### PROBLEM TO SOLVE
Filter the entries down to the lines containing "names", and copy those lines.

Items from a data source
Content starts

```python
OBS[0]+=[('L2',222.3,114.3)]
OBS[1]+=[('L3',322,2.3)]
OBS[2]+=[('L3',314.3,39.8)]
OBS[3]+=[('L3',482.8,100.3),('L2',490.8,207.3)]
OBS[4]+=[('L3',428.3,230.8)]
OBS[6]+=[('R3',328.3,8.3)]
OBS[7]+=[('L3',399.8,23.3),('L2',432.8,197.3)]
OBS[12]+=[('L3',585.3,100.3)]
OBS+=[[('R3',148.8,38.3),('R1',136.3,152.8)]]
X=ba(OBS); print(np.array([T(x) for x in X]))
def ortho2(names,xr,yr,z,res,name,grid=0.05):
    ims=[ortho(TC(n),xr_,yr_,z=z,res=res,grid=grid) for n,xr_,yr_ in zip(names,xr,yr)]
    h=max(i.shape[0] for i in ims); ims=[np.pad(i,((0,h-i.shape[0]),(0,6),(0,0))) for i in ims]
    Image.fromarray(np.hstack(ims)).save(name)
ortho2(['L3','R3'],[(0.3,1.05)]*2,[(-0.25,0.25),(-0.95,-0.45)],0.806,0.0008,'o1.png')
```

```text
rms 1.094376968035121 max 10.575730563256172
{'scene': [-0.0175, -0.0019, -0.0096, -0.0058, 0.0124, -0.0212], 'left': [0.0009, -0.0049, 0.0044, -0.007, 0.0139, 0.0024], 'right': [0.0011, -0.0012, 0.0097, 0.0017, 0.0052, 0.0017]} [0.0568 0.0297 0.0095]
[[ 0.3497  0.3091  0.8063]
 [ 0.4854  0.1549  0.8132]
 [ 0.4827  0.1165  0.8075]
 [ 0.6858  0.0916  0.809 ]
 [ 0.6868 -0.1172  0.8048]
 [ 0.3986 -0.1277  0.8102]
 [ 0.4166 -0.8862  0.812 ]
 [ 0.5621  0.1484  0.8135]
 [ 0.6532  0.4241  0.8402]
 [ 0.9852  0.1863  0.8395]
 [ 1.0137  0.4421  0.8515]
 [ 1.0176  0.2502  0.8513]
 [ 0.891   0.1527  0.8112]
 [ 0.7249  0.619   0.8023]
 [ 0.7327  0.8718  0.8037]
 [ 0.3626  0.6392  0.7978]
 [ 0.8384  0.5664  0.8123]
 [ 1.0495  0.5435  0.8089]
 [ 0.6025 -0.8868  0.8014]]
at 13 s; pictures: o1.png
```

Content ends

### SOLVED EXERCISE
def ortho2(names,xr,yr,z,res,name,grid=0.05):
    ims=[ortho(TC(n),xr_,yr_,z=z,res=res,grid=grid) for n,xr_,yr_ in zip(names,xr,yr)]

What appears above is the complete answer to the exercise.